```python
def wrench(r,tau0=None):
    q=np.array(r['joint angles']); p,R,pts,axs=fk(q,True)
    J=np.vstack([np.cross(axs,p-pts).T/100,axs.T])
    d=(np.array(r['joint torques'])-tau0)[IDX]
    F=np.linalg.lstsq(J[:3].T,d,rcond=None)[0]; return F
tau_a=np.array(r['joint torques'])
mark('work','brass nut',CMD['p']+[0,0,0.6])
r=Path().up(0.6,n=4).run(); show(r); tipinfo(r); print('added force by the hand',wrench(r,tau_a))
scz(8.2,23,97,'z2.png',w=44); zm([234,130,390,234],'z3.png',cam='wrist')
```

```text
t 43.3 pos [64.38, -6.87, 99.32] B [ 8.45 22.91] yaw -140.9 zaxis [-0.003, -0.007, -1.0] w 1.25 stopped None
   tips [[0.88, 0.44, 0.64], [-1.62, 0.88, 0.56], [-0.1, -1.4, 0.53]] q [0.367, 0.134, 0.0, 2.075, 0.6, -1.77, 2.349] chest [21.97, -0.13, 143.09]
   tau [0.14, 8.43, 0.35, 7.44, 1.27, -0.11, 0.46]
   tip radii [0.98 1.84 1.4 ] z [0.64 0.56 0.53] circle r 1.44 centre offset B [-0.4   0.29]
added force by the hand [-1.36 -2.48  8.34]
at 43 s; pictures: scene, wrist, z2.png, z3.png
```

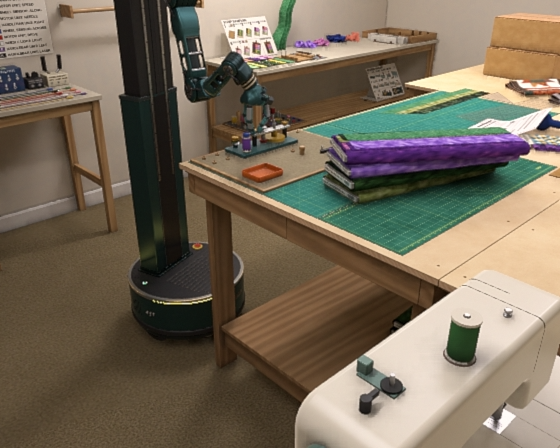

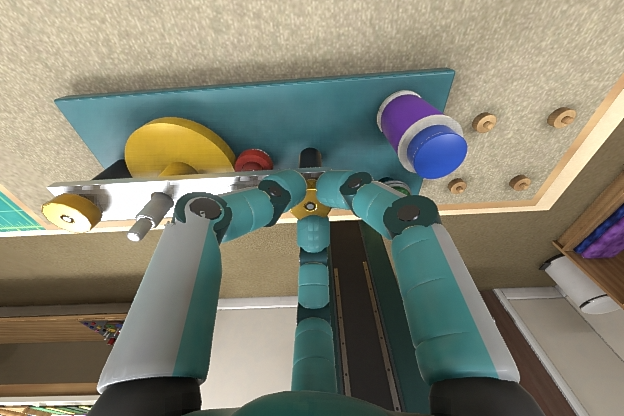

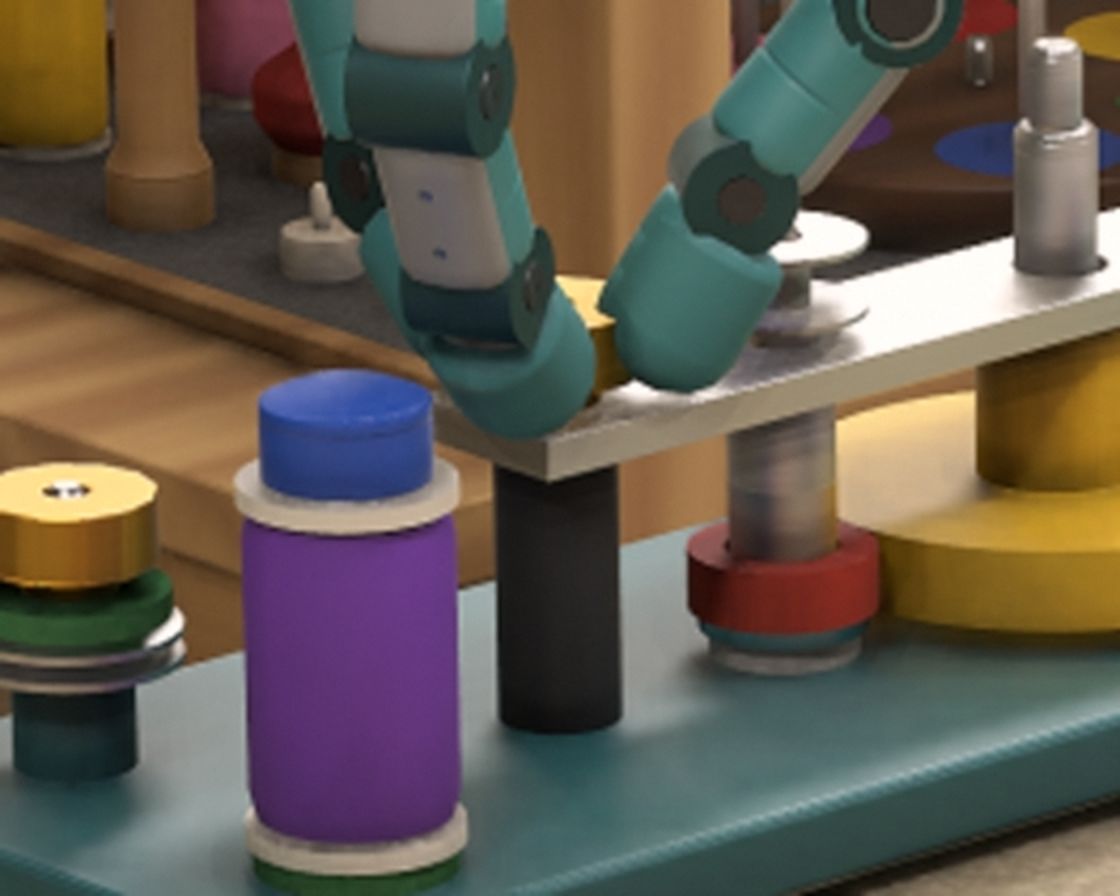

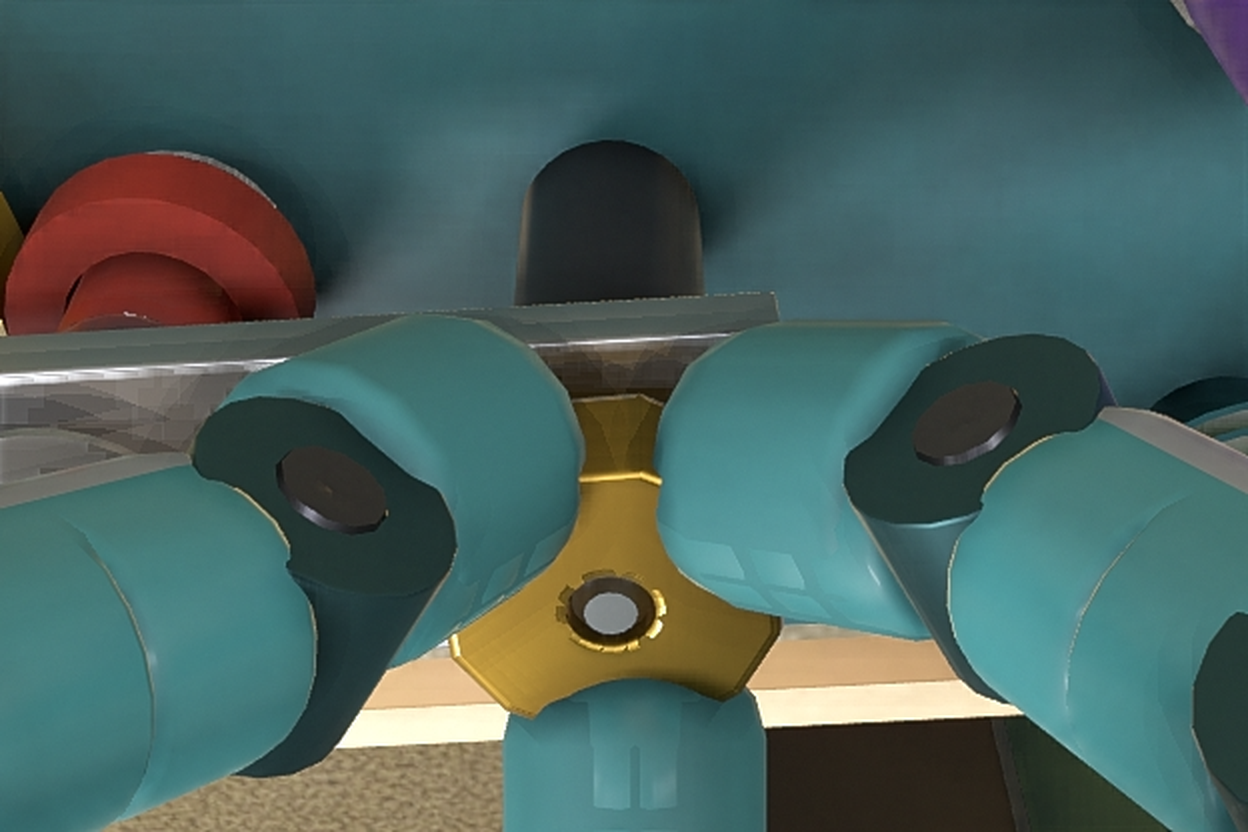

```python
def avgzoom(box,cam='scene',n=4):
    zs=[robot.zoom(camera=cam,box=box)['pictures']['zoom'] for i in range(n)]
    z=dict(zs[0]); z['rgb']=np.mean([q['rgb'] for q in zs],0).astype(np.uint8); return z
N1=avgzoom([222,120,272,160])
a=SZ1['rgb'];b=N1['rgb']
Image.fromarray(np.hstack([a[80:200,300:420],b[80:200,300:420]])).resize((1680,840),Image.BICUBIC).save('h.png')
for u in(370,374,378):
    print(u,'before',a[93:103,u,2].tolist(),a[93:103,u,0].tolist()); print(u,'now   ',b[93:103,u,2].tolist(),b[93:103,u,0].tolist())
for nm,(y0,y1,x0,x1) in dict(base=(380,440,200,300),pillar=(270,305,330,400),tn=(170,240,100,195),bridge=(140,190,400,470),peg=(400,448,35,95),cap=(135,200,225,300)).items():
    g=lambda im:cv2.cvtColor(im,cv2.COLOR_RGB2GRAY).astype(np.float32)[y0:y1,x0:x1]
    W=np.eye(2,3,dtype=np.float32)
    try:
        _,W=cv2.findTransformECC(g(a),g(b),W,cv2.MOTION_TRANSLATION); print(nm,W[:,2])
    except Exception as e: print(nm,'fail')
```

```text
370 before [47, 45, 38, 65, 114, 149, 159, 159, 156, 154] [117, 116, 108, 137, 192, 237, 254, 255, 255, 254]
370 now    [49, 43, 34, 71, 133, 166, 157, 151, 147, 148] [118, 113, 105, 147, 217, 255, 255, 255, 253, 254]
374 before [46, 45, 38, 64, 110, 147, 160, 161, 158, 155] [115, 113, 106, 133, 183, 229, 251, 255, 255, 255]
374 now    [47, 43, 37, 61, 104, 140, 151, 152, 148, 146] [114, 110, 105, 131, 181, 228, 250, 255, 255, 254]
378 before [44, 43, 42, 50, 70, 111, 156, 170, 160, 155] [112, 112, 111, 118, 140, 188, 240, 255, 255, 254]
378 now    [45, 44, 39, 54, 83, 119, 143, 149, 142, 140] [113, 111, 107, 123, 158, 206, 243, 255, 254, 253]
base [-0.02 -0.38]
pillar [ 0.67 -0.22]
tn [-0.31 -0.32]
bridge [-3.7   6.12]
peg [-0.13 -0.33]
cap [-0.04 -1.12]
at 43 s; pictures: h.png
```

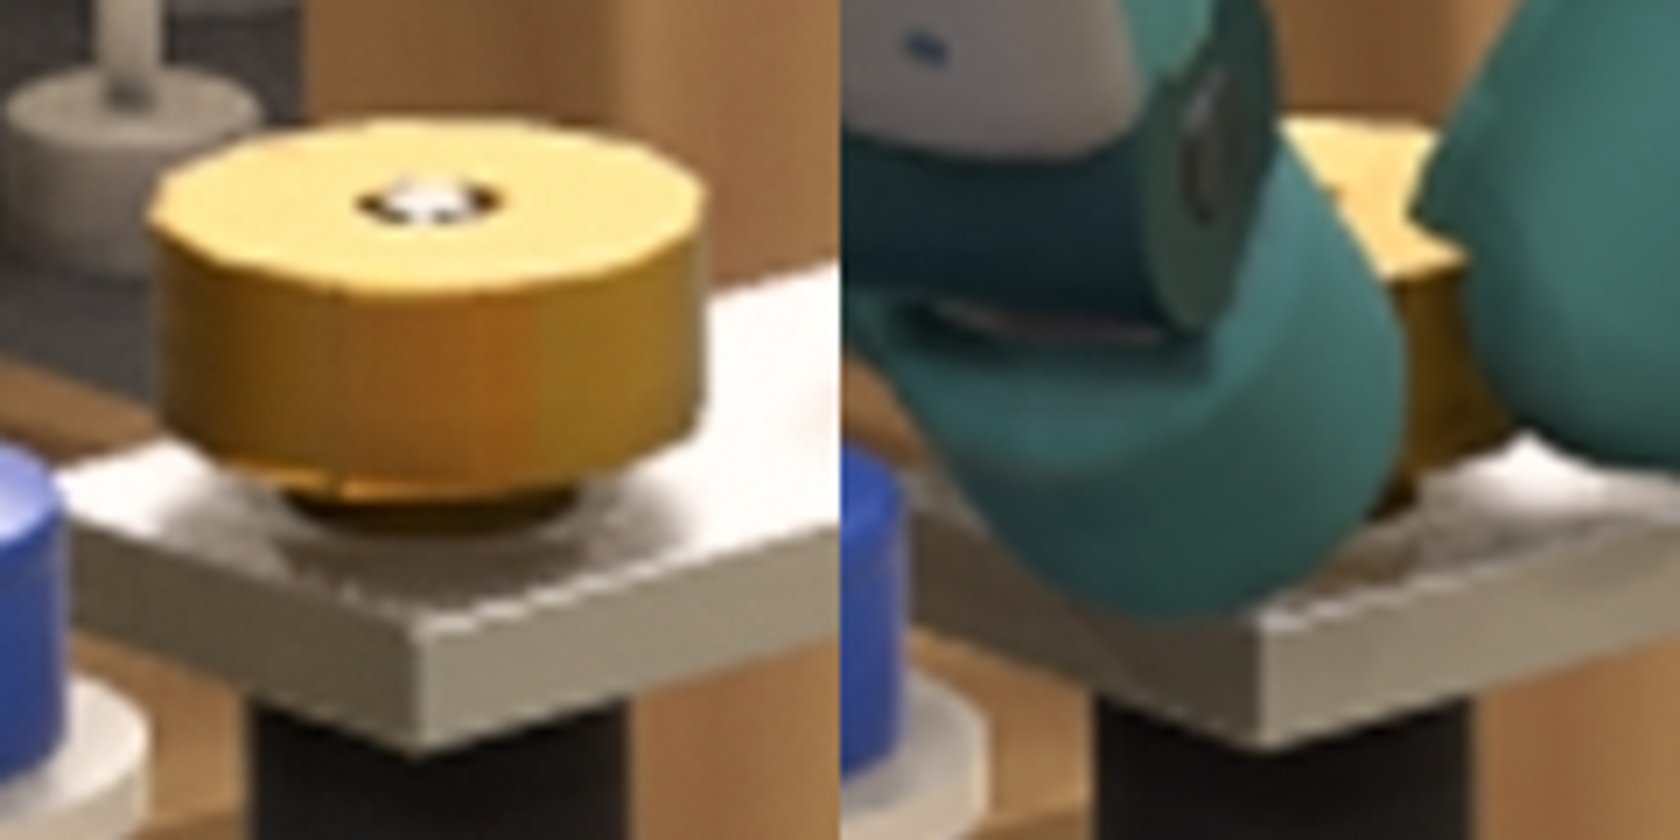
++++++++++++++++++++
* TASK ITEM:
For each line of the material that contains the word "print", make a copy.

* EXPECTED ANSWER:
r=Path().up(0.6,n=4).run(); show(r); tipinfo(r); print('added force by the hand',wrench(r,tau_a))
    print(u,'before',a[93:103,u,2].tolist(),a[93:103,u,0].tolist()); print(u,'now   ',b[93:103,u,2].tolist(),b[93:103,u,0].tolist())
        _,W=cv2.findTransformECC(g(a),g(b),W,cv2.MOTION_TRANSLATION); print(nm,W[:,2])
    except Exception as e: print(nm,'fail')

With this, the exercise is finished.